Solaroffensive Nürnberg: Förderprogramm für private PV-Anlagen
Ein zentraler Baustein der Solaroffensive ist die aktive Einbindung der Bürgerschaft. Um private Haushalte zur Installation eigener Solaranlagen zu motivieren, hat die Stadt Nürnberg ein Förderprogramm aufgelegt. Dieses Programm soll finanzielle Anreize schaffen und Bürger bei der Planung und Realisierung ihrer Projekte unterstützen. Detaillierte Informationen zu den Förderkonditionen sind auf der Webseite der Stadt verfügbar.
Umweltreferentin Britta Walthelm unterstrich die Notwendigkeit einer gesamtgesellschaftlichen Anstrengung: „Wir müssen den Ausbau der Solarenergie in Nürnberg massiv vorantreiben. Dafür brauchen wir neben der Stadtverwaltung auch die Bürgerinnen und Bürger sowie die Unternehmen.“
Für Hausbesitzer stehen dabei klassische Aufdachanlagen im Fokus, die oft als komplette PV-Anlagen mit Speicher und Montagesets angeboten werden, um den Eigenverbrauch des erzeugten Stroms zu maximieren. Doch auch Mieter und Wohnungseigentümer können sich beteiligen, beispielsweise durch die Installation eines Balkonkraftwerks ohne Speicher zur Deckung der elektrischen Grundlast.

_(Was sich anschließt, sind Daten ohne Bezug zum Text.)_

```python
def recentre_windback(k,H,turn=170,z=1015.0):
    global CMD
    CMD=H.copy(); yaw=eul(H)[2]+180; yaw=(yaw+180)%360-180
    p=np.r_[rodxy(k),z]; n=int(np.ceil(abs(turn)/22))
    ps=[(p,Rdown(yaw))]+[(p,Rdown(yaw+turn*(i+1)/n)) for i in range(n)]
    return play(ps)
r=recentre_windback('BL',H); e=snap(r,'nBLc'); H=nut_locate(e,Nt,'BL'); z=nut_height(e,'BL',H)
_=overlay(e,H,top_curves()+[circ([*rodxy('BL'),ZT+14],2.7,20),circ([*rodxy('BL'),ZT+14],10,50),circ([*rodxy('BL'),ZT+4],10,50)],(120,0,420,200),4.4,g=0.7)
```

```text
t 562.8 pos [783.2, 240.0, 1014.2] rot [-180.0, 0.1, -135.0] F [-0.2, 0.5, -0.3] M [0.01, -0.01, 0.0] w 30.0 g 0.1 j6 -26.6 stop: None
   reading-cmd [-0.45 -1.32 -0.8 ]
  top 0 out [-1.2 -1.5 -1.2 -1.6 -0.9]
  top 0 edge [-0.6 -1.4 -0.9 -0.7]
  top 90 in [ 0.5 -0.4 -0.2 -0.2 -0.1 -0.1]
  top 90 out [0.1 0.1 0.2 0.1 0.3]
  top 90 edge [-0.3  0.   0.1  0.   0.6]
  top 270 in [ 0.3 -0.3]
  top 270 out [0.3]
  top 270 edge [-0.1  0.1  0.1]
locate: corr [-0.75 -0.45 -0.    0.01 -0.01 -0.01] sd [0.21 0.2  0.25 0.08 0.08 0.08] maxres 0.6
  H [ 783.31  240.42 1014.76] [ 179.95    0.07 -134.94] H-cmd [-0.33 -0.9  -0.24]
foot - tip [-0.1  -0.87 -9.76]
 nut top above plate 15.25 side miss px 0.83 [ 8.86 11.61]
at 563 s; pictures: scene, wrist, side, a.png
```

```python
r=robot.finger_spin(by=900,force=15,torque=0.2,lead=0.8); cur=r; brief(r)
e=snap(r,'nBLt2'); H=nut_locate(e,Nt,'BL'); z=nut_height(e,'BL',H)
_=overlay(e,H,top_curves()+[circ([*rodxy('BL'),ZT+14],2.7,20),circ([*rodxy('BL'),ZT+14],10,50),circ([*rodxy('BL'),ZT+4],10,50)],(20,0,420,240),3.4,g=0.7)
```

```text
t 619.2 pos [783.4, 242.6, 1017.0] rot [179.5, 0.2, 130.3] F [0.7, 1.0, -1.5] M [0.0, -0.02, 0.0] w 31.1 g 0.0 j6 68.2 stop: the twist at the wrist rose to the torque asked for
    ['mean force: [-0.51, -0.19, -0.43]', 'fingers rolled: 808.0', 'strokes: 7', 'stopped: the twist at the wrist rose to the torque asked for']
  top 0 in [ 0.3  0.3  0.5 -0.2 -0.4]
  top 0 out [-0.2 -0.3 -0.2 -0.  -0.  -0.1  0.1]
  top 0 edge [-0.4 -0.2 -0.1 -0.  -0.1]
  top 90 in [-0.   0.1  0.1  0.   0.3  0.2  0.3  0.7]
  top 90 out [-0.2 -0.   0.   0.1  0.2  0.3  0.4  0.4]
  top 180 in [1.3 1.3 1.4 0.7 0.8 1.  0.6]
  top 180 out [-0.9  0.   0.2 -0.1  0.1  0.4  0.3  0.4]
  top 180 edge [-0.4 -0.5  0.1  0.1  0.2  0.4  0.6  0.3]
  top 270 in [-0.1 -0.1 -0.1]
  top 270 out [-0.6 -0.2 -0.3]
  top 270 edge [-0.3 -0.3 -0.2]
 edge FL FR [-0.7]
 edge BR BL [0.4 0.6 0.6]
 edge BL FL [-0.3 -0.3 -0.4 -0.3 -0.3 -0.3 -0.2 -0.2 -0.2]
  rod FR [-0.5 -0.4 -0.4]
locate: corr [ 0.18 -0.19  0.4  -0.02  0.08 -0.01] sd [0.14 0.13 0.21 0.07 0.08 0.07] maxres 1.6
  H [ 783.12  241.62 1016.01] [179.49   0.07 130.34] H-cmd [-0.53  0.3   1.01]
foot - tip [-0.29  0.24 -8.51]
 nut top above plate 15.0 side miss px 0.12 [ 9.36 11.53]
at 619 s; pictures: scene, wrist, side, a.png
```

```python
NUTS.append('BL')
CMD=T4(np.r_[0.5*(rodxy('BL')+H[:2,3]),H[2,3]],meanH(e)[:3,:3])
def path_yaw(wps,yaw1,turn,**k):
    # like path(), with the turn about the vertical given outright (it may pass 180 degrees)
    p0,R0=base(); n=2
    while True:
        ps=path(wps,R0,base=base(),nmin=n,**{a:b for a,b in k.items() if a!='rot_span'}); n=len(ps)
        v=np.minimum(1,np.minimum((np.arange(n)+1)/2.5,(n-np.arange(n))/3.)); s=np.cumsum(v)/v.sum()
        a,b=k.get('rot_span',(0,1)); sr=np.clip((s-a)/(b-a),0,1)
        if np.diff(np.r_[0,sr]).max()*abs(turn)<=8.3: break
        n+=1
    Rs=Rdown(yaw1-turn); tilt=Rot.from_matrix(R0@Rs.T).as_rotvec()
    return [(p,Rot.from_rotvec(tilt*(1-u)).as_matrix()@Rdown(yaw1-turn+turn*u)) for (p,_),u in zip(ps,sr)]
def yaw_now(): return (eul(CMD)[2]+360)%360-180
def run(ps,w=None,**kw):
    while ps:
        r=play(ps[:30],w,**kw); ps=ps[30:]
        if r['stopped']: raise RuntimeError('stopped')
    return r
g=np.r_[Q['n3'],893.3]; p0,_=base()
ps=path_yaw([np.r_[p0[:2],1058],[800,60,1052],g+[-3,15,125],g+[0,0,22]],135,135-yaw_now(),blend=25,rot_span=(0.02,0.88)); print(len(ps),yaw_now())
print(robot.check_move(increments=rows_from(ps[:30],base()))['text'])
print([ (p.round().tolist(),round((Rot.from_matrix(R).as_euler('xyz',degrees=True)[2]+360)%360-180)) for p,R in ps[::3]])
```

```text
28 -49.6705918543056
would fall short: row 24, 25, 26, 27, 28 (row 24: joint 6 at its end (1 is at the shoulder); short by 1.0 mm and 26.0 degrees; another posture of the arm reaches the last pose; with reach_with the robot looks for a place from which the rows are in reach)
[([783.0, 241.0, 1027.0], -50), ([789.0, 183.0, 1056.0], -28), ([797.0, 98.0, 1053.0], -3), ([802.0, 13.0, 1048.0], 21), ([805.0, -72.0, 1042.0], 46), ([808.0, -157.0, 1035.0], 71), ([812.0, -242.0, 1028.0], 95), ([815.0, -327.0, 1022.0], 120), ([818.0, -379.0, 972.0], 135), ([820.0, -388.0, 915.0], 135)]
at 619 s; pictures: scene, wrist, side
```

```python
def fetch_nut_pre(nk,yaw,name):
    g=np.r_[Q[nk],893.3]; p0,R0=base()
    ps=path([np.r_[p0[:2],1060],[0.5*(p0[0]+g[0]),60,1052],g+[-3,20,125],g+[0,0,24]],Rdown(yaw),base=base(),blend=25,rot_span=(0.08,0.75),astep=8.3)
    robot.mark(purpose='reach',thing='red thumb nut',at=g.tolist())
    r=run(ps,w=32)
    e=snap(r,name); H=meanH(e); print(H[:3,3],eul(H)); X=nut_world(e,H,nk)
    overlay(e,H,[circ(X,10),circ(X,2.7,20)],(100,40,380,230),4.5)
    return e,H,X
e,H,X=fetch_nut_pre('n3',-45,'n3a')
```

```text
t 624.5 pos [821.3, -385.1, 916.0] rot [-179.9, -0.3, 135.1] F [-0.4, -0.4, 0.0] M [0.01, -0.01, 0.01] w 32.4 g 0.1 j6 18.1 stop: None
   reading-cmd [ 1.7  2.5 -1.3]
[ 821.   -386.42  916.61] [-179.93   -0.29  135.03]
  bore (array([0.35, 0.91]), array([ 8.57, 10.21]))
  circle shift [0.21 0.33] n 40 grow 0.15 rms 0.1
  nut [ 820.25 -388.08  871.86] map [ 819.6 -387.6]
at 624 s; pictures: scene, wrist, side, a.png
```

Zunehmend beliebter werden auch Balkonkraftwerke mit Speicher, die den tagsüber erzeugten Strom für die Abendstunden verfügbar machen.
Solaroffensive Nürnberg: Beteiligung von Unternehmen und Stadtwerken
Die Nürnberger Wirtschaft ist ebenfalls ein entscheidender Akteur der Offensive. Die Stadt plant in Kooperation mit den Stadtwerken (N-ERGIE) und der wbg Nürnberg GmbH Immobilienunternehmen die Umsetzung weiterer Großprojekte. Die Verkehrs-Aktiengesellschaft Nürnberg (VAG) bereitet bereits die Installation von Photovoltaikanlagen auf den Dächern ihrer Abstellhallen vor.
Ein wegweisendes Projekt wurde bereits von der wbg Nürnberg GmbH realisiert: Auf den Dächern der Wohnanlage in der Pommernstraße ist eine der größten Photovoltaikanlagen der Stadt mit einer Leistung von 0,5 MW entstanden. Diese Anlage versorgt die Bewohner direkt über ein sogenanntes Mieterstrommodell mit kostengünstigem und klimafreundlichem Solarstrom vom eigenen Dach. Dieses Modell zeigt, wie die Energiewende auch im Mietwohnungsbau erfolgreich umgesetzt werden kann.
Der Start der Solaroffensive markiert für Nürnberg einen entscheidenden Schritt in eine nachhaltige Zukunft. Der Erfolg des Vorhabens wird maßgeblich von der breiten Beteiligung aus allen Teilen der Stadtgesellschaft abhängen und könnte Nürnberg zu einer Vorreiterstadt für urbane Energiewende in Deutschland machen.